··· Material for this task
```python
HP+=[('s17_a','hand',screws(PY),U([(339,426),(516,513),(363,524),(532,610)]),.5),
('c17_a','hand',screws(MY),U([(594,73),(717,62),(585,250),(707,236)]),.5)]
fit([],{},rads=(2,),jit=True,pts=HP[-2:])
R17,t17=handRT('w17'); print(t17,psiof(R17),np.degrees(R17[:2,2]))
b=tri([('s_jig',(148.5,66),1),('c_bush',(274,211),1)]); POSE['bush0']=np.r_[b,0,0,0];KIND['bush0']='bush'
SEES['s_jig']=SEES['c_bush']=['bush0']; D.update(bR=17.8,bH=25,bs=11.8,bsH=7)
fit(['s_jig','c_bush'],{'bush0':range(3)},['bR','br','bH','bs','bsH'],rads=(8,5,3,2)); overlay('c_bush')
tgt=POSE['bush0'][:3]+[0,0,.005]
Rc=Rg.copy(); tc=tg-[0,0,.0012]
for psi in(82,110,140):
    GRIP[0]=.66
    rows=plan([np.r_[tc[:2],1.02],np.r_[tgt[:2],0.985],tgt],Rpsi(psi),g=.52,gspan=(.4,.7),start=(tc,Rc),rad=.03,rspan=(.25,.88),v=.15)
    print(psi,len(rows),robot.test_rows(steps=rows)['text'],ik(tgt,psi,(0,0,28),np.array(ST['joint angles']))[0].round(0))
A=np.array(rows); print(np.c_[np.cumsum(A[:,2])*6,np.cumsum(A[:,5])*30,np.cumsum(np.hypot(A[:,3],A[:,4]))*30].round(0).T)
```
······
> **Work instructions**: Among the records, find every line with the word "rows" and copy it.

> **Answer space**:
    rows=plan([np.r_[tc[:2],1.02],np.r_[tgt[:2],0.985],tgt],Rpsi(psi),g=.52,gspan=(.4,.7),start=(tc,Rc),rad=.03,rspan=(.25,.88),v=.15)
    print(psi,len(rows),robot.test_rows(steps=rows)['text'],ik(tgt,psi,(0,0,28),np.array(ST['joint angles']))[0].round(0))
A=np.array(rows); print(np.c_[np.cumsum(A[:,2])*6,np.cumsum(A[:,5])*30,np.cumsum(np.hypot(A[:,3],A[:,4]))*30].round(0).T)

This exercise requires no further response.